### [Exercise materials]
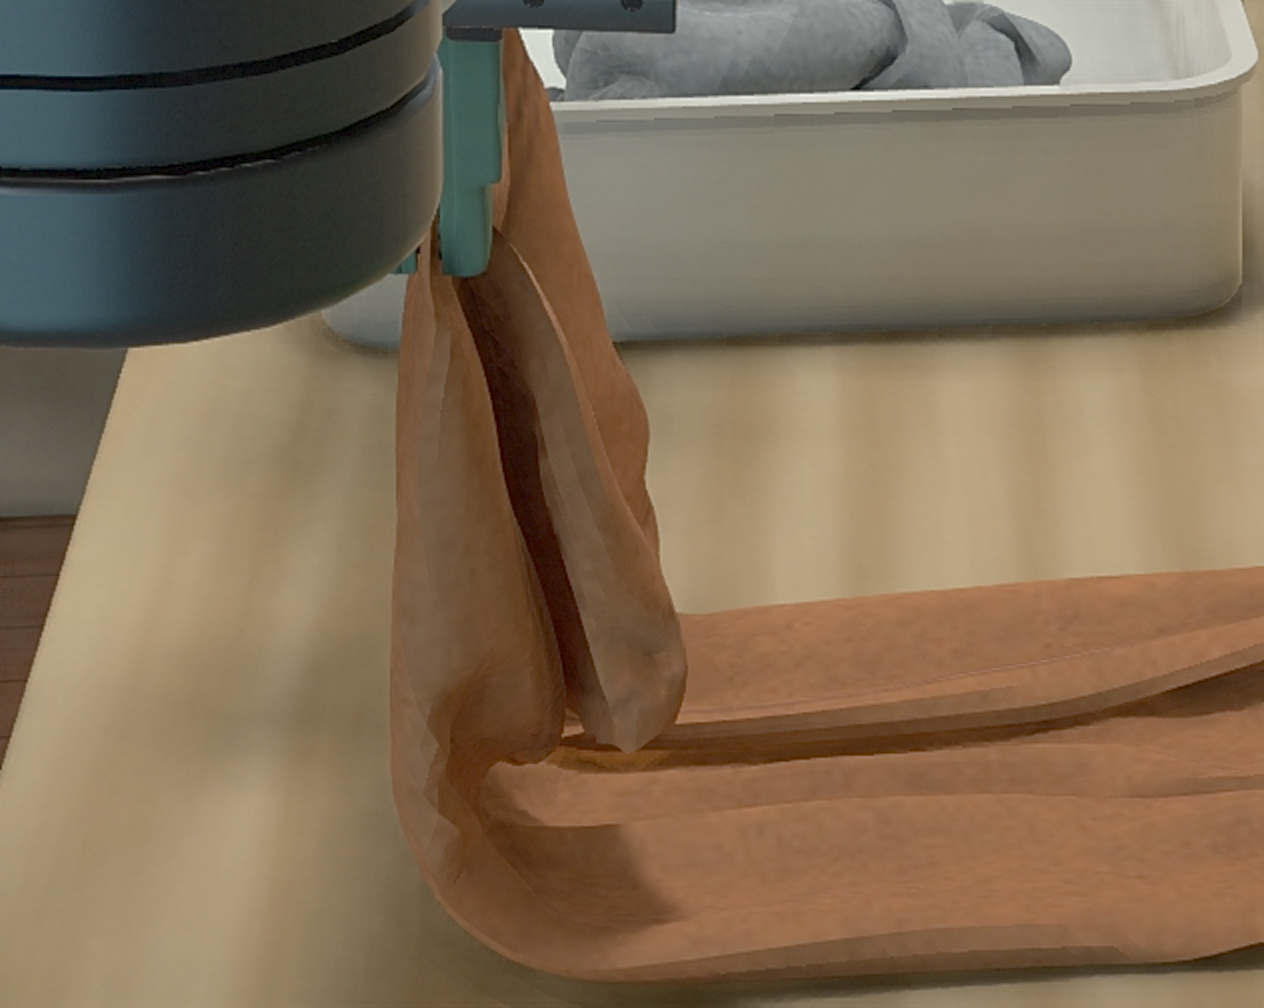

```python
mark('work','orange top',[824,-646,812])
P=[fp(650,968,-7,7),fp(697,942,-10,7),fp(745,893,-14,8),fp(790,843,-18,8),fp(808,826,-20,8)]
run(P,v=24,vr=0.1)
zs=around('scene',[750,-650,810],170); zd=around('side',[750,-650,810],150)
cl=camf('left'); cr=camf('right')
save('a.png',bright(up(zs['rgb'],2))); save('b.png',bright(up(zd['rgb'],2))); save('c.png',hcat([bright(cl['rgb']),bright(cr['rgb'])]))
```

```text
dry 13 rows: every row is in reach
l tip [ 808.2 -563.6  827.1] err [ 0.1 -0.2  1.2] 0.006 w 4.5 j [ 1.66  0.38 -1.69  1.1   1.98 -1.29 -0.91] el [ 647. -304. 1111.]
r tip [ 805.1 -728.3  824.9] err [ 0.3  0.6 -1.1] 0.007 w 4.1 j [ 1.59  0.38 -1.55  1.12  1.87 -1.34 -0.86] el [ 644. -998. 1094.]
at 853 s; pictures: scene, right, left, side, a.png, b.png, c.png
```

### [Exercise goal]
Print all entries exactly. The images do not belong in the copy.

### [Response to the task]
```python
mark('work','orange top',[824,-646,812])
P=[fp(650,968,-7,7),fp(697,942,-10,7),fp(745,893,-14,8),fp(790,843,-18,8),fp(808,826,-20,8)]
run(P,v=24,vr=0.1)
zs=around('scene',[750,-650,810],170); zd=around('side',[750,-650,810],150)
cl=camf('left'); cr=camf('right')
save('a.png',bright(up(zs['rgb'],2))); save('b.png',bright(up(zd['rgb'],2))); save('c.png',hcat([bright(cl['rgb']),bright(cr['rgb'])]))
```

```text
dry 13 rows: every row is in reach
l tip [ 808.2 -563.6  827.1] err [ 0.1 -0.2  1.2] 0.006 w 4.5 j [ 1.66  0.38 -1.69  1.1   1.98 -1.29 -0.91] el [ 647. -304. 1111.]
r tip [ 805.1 -728.3  824.9] err [ 0.3  0.6 -1.1] 0.007 w 4.1 j [ 1.59  0.38 -1.55  1.12  1.87 -1.34 -0.86] el [ 644. -998. 1094.]
at 853 s; pictures: scene, right, left, side, a.png, b.png, c.png
```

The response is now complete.